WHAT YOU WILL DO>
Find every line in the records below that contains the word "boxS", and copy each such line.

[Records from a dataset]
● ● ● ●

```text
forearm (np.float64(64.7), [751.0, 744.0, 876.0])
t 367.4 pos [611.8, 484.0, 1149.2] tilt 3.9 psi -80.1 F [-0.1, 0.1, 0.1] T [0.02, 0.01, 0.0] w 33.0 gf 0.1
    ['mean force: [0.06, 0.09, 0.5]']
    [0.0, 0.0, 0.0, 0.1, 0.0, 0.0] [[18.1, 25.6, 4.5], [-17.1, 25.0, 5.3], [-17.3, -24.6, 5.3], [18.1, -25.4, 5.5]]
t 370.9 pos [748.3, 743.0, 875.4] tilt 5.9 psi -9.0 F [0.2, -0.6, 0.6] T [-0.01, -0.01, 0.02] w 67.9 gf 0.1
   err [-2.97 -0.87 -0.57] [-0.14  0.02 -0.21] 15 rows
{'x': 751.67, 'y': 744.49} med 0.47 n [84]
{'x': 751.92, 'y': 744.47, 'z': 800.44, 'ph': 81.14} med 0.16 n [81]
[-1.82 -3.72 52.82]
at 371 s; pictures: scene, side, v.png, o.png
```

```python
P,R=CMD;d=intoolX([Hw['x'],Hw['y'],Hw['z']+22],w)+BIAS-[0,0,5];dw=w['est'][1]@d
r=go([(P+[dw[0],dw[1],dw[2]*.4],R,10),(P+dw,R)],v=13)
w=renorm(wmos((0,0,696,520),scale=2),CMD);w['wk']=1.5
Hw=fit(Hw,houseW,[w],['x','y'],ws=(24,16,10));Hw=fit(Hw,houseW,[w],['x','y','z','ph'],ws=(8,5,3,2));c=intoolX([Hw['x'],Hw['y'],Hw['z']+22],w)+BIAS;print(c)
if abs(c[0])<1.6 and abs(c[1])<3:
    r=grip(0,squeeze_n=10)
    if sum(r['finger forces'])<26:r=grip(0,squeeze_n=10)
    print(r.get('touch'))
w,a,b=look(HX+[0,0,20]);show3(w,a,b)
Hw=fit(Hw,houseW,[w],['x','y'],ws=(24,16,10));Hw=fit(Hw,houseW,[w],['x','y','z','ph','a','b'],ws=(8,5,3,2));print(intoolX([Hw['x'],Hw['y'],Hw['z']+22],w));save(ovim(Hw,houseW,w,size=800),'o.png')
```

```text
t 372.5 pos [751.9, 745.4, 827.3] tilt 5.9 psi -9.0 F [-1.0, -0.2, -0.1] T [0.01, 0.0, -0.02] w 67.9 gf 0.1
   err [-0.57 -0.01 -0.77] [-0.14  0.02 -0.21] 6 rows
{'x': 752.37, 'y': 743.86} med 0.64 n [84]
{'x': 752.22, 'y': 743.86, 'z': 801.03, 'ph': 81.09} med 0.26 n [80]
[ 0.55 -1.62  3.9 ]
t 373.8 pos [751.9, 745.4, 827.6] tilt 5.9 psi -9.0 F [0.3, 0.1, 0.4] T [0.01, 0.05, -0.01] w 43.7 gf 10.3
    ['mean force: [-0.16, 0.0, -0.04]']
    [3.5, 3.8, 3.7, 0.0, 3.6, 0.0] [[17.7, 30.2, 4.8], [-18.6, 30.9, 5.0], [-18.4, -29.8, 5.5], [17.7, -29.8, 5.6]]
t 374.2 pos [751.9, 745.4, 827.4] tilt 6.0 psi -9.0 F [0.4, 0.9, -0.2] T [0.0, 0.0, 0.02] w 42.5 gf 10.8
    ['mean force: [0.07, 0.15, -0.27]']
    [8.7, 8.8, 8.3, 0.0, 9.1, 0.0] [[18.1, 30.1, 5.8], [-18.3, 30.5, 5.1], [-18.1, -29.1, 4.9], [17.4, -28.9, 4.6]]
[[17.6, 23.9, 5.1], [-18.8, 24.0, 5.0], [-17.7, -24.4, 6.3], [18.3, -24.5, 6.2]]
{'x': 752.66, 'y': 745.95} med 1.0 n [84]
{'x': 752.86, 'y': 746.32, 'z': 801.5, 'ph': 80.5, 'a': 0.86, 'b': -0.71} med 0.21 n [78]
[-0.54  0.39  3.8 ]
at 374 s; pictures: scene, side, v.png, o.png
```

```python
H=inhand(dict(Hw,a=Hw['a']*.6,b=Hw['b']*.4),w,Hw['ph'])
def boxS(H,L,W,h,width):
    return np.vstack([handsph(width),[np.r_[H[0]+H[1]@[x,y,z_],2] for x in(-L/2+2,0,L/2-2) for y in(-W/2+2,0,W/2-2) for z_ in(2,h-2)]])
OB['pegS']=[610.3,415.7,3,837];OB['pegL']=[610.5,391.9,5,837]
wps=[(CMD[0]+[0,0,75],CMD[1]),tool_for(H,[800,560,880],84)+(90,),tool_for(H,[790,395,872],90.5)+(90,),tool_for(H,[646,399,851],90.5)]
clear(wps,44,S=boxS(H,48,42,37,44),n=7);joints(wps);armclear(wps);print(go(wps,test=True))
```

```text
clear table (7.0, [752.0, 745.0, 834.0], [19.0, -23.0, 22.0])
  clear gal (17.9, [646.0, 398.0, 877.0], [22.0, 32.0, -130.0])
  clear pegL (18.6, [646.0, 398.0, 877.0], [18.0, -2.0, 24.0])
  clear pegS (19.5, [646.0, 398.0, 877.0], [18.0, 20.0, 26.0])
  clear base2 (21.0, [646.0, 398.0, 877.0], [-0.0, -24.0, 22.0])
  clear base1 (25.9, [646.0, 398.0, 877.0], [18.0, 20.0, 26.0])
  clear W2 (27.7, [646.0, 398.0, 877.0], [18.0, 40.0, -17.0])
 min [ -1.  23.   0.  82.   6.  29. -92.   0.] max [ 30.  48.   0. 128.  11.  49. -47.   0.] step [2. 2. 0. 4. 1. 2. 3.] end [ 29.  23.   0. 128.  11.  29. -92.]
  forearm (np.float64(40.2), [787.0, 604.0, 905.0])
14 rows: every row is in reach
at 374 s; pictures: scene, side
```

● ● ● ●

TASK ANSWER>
def boxS(H,L,W,h,width):
clear(wps,44,S=boxS(H,48,42,37,44),n=7);joints(wps);armclear(wps);print(go(wps,test=True))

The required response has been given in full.